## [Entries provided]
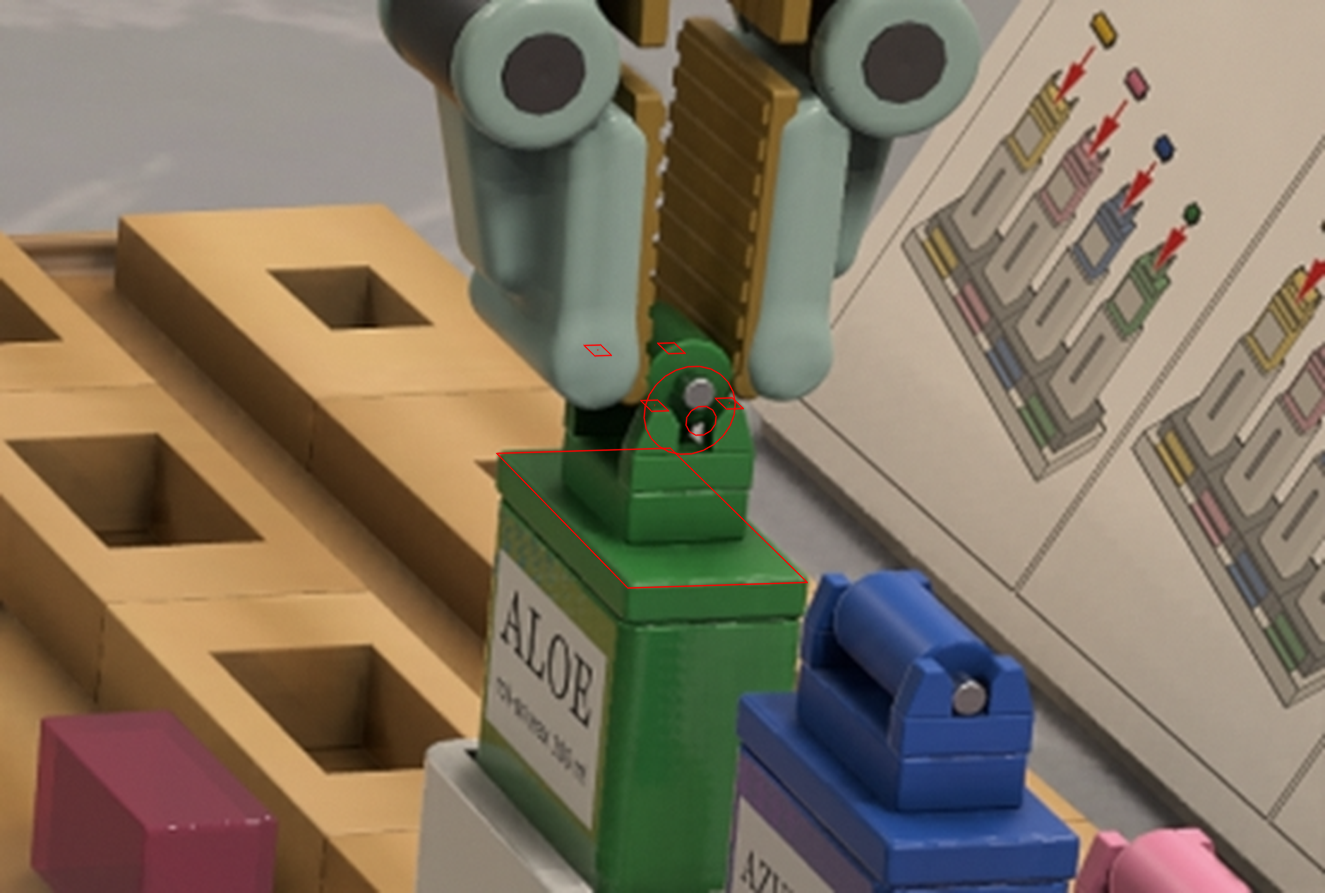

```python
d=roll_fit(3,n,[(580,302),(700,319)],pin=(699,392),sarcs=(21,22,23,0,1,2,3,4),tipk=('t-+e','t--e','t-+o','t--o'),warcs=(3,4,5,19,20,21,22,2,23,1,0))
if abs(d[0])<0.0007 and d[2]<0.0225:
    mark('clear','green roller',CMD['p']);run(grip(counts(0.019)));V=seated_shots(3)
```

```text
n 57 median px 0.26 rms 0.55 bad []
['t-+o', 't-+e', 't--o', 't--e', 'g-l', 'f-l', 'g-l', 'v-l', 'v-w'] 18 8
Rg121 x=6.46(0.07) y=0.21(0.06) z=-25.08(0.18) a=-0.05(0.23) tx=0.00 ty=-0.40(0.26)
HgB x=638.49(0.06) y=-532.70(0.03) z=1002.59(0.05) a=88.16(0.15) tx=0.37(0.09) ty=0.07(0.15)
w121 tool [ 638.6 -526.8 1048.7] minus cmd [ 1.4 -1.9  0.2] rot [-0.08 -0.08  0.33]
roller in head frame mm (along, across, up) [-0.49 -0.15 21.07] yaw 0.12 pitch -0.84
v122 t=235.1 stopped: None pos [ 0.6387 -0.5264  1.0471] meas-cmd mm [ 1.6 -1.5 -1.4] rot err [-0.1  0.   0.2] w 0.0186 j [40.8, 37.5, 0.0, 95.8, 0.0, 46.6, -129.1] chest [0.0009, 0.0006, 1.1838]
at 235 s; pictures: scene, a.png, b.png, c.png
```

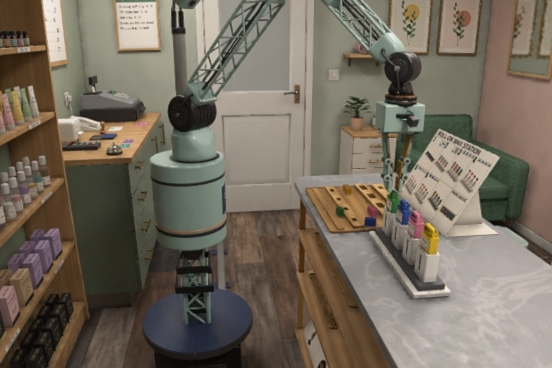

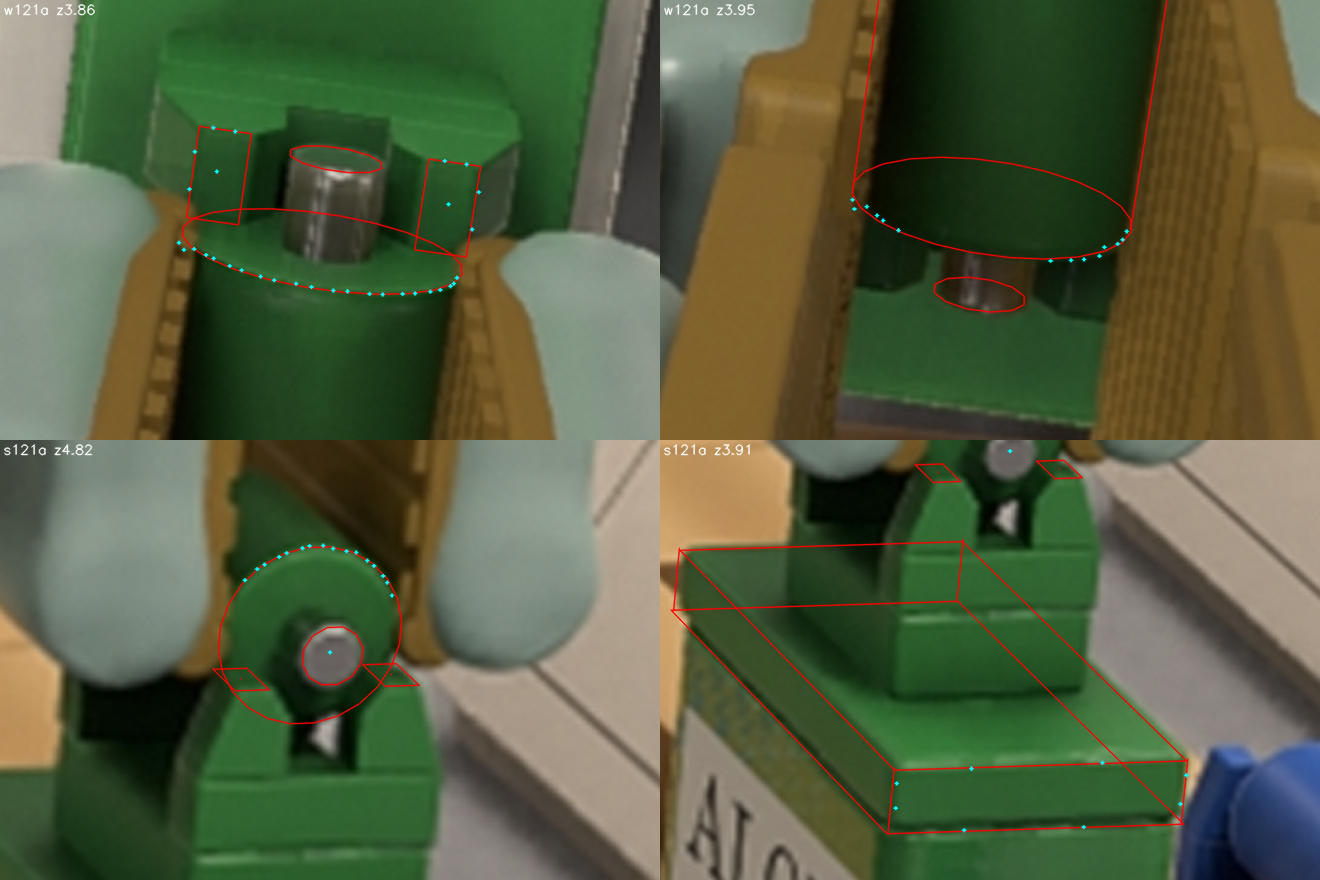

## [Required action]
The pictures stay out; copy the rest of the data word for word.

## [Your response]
```python
d=roll_fit(3,n,[(580,302),(700,319)],pin=(699,392),sarcs=(21,22,23,0,1,2,3,4),tipk=('t-+e','t--e','t-+o','t--o'),warcs=(3,4,5,19,20,21,22,2,23,1,0))
if abs(d[0])<0.0007 and d[2]<0.0225:
    mark('clear','green roller',CMD['p']);run(grip(counts(0.019)));V=seated_shots(3)
```

```text
n 57 median px 0.26 rms 0.55 bad []
['t-+o', 't-+e', 't--o', 't--e', 'g-l', 'f-l', 'g-l', 'v-l', 'v-w'] 18 8
Rg121 x=6.46(0.07) y=0.21(0.06) z=-25.08(0.18) a=-0.05(0.23) tx=0.00 ty=-0.40(0.26)
HgB x=638.49(0.06) y=-532.70(0.03) z=1002.59(0.05) a=88.16(0.15) tx=0.37(0.09) ty=0.07(0.15)
w121 tool [ 638.6 -526.8 1048.7] minus cmd [ 1.4 -1.9  0.2] rot [-0.08 -0.08  0.33]
roller in head frame mm (along, across, up) [-0.49 -0.15 21.07] yaw 0.12 pitch -0.84
v122 t=235.1 stopped: None pos [ 0.6387 -0.5264  1.0471] meas-cmd mm [ 1.6 -1.5 -1.4] rot err [-0.1  0.   0.2] w 0.0186 j [40.8, 37.5, 0.0, 95.8, 0.0, 46.6, -129.1] chest [0.0009, 0.0006, 1.1838]
at 235 s; pictures: scene, a.png, b.png, c.png
```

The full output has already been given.